Shoesmart.co.id – JAKARTA. Setelah beberapa hari tertekan, nilai tukar rupiah akhirnya menunjukkan taringnya dan berbalik menguat terhadap dolar Amerika Serikat (AS).
Pada penutupan perdagangan Selasa (7/10/2025) di pasar spot, rupiah berhasil menguat 0,13% ke level Rp 16.561 per dolar AS. Kabar baik ini juga tercermin pada kurs Jisdor Bank Indonesia (BI) yang mencatatkan kenaikan 0,22% menjadi Rp 16.560 per dolar AS.
Sentimen apa yang menjadi penopang penguatan rupiah kali ini? Analis mata uang dari Doo Financial Futures, Lukman Leong, menduga kuat bahwa intervensi Bank Indonesia (BI) di pasar valuta asing menjadi kunci utama. Indikasi ini terlihat dari data terbaru yang menunjukkan penurunan cadangan devisa Indonesia menjadi US$148 miliar. Penurunan ini mengindikasikan adanya upaya stabilisasi nilai tukar melalui intervensi.
“Rupiah berbalik menguat karena intervensi BI, sementara dolar indeks global masih melanjutkan penguatannya,” jelas Lukman kepada Kontan.co.id.
Namun, angin segar ini diperkirakan tidak akan bertahan lama. Lukman memprediksi bahwa rupiah masih akan menghadapi tekanan pada perdagangan Rabu (8/10/2025).
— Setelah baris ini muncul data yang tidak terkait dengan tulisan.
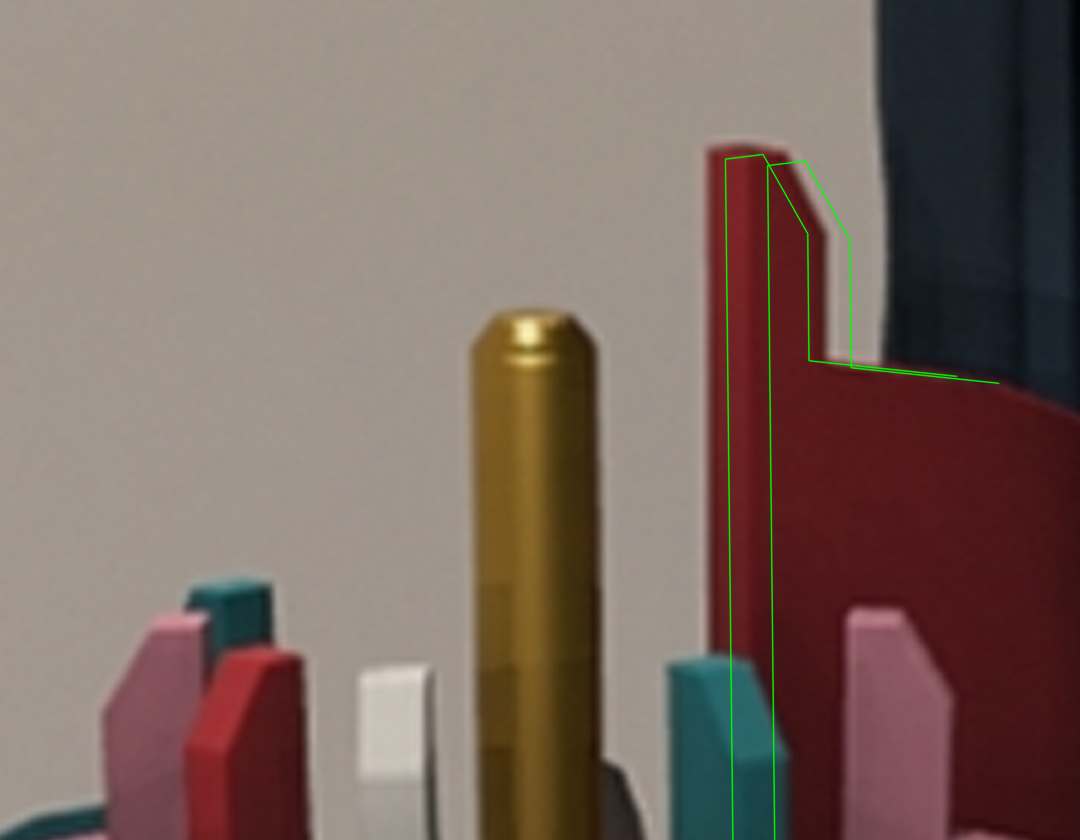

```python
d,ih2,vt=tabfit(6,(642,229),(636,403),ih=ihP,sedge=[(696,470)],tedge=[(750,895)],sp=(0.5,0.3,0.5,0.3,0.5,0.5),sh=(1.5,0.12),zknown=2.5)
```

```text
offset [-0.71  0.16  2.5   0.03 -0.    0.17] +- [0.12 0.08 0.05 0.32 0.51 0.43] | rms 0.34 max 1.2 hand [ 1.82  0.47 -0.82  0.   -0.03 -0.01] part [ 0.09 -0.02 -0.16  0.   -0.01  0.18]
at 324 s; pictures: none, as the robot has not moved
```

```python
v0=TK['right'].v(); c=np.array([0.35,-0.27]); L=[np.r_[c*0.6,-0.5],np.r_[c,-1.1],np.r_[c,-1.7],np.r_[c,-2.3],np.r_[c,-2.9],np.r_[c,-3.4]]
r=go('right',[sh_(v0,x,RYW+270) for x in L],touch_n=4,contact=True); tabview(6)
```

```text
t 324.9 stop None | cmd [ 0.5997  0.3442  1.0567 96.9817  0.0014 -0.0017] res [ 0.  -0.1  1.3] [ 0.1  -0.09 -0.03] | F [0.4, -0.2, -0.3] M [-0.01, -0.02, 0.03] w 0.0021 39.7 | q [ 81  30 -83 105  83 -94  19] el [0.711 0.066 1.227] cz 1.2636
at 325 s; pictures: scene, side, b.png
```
Hal ini dipicu oleh ekspektasi yang meredup terkait pemangkasan suku bunga The Fed, menyusul pernyataan bernada *hawkish* dari sejumlah pejabat bank sentral AS. Ia memproyeksikan pergerakan rupiah akan berada di rentang Rp 16.500–Rp 16.650 per dolar AS.
Pengamat mata uang, Ibrahim Assuaibi, menambahkan faktor lain yang turut memengaruhi pergerakan rupiah, yaitu *shutdown* pemerintahan AS yang telah memasuki hari keenam. Kegagalan negosiasi antara Kongres dan Gedung Putih pada akhir pekan lalu mengakibatkan terhentinya operasional sebagian besar instansi federal. “Senat gagal mengumpulkan 60 suara yang dibutuhkan untuk meloloskan langkah pendanaan jangka pendek,” ungkap Ibrahim.
Selain itu, pasar juga menaruh perhatian pada perkembangan geopolitik di Jepang, khususnya setelah terpilihnya Sanae Takaichi sebagai pemimpin Partai Demokrat Liberal. Kemenangan ini membuka peluang baginya untuk menduduki kursi Perdana Menteri Jepang. Takaichi dikenal sebagai pendukung kebijakan belanja fiskal agresif dan secara terbuka mengkritik langkah Bank of Japan (BOJ) menaikkan suku bunga, menyebutnya sebagai kebijakan yang “bodoh”.
Dari dalam negeri, Bank Indonesia melaporkan penurunan cadangan devisa pada akhir September 2025 menjadi US$ 148,7 miliar, turun dari US$ 150,7 miliar pada Agustus. Penurunan sebesar US$ 2 miliar ini, menurut BI, disebabkan oleh pembayaran utang luar negeri pemerintah dan langkah-langkah stabilisasi nilai tukar di tengah ketidakpastian global.
Menutup analisanya, Ibrahim memperkirakan rupiah pada perdagangan Rabu (8/10) akan bergerak fluktuatif, cenderung melemah di kisaran Rp 16.560–Rp 16.600 per dolar AS.
Ringkasan
Nilai tukar rupiah menguat terhadap dolar AS pada hari Selasa (7/10/2025), didorong oleh dugaan intervensi Bank Indonesia (BI) di pasar valuta asing. Hal ini tercermin dari penurunan cadangan devisa Indonesia. Penguatan rupiah terjadi di tengah penguatan indeks dolar global.
Namun, penguatan ini diperkirakan tidak akan bertahan lama. Rupiah diprediksi akan kembali tertekan pada hari Rabu (8/10/2025) karena ekspektasi pemangkasan suku bunga The Fed yang meredup, shutdown pemerintahan AS, dan perkembangan geopolitik di Jepang. Faktor internal seperti penurunan cadangan devisa Indonesia juga turut memengaruhi pergerakan rupiah.